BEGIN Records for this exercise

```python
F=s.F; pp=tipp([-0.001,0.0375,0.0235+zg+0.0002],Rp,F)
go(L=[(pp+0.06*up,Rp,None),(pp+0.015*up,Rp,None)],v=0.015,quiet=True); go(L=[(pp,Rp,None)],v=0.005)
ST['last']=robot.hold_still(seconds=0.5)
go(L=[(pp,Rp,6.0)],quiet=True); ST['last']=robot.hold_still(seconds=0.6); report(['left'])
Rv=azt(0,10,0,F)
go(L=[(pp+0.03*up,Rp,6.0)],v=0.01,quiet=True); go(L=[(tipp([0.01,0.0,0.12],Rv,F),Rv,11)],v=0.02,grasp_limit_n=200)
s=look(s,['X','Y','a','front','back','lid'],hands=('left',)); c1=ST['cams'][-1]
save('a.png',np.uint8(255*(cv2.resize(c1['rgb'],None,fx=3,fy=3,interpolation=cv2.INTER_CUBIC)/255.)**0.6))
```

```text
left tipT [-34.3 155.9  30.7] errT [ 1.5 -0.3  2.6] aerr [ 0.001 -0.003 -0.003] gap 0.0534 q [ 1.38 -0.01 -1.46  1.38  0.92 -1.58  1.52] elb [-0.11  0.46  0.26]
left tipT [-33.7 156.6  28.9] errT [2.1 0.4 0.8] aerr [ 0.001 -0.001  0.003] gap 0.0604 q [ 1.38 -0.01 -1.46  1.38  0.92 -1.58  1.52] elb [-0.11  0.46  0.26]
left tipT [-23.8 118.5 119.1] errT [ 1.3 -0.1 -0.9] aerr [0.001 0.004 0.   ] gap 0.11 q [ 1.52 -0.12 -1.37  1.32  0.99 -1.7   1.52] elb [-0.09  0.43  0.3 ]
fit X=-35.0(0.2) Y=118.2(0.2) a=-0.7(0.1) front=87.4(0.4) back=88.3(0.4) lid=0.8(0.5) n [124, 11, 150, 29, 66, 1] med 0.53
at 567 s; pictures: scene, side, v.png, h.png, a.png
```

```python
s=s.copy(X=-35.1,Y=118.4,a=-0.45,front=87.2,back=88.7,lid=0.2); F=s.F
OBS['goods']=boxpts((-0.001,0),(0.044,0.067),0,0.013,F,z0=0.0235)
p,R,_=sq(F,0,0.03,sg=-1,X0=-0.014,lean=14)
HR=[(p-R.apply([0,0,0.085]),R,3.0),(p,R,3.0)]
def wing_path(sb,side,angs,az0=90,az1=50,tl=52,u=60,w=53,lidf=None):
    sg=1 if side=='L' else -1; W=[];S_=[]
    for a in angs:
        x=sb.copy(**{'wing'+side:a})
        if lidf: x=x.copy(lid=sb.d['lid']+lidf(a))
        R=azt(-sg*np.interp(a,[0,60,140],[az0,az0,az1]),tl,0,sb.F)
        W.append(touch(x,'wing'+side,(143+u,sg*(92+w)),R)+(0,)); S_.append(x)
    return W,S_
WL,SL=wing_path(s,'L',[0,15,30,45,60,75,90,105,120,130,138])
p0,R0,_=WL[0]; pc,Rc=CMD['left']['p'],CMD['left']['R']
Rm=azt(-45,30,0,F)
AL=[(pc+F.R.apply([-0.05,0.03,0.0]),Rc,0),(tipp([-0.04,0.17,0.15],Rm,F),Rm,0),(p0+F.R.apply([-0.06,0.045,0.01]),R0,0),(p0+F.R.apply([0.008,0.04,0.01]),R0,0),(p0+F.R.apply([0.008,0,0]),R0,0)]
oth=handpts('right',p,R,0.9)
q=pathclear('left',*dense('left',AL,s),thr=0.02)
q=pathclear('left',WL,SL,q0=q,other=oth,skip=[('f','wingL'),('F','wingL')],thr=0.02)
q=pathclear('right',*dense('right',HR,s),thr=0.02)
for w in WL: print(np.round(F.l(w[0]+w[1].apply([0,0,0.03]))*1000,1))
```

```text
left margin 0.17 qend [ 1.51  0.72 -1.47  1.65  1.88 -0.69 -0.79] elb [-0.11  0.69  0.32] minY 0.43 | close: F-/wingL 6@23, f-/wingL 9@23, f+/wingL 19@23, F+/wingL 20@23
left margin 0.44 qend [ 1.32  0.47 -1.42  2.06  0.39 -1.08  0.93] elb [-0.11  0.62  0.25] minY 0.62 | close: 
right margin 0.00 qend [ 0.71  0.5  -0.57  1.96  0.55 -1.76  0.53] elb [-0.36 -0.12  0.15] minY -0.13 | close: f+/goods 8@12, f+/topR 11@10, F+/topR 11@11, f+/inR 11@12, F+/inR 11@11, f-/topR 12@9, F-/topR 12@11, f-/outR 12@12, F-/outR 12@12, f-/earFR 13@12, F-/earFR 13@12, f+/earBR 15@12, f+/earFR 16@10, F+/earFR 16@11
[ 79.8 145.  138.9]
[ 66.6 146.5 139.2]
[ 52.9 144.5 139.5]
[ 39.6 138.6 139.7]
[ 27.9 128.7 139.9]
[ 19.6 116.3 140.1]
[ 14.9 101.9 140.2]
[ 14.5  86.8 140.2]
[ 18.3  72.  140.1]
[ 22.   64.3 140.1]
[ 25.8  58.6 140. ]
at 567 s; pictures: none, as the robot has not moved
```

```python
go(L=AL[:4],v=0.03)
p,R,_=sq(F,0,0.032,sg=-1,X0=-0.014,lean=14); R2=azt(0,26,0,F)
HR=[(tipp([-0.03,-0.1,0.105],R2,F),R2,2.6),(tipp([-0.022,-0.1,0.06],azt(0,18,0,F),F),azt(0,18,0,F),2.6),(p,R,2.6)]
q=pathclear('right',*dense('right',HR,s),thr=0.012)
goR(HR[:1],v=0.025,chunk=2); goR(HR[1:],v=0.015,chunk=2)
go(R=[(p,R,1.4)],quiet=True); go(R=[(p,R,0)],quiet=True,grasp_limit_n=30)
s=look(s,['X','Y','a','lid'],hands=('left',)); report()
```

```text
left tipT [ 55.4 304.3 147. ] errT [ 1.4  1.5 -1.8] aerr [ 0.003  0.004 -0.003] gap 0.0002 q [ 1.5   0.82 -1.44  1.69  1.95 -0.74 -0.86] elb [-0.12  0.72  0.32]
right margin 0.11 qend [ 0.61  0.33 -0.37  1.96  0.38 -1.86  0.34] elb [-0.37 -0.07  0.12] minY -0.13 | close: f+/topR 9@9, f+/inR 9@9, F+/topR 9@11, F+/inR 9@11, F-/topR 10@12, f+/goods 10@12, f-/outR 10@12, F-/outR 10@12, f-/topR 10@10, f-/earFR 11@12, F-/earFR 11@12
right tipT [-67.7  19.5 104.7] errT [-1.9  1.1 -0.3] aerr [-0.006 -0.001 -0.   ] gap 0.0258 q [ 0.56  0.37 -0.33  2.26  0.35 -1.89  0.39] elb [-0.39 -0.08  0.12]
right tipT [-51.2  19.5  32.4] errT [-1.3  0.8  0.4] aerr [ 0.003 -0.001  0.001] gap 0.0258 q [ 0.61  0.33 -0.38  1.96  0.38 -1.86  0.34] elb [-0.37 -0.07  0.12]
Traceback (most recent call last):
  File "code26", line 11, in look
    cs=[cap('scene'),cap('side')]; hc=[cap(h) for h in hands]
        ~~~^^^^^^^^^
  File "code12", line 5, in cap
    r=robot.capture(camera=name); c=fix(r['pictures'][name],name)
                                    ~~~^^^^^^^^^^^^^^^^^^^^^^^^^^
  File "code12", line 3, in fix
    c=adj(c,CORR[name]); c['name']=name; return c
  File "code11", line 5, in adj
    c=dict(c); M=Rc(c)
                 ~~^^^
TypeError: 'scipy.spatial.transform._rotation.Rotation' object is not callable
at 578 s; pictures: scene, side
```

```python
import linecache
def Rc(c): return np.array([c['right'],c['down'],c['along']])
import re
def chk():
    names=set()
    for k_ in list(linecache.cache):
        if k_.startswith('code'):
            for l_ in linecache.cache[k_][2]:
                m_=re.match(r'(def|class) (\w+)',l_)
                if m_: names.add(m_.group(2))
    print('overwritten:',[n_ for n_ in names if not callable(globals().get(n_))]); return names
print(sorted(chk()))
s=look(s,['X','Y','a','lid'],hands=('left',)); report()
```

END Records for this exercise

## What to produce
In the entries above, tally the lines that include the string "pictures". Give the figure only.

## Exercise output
4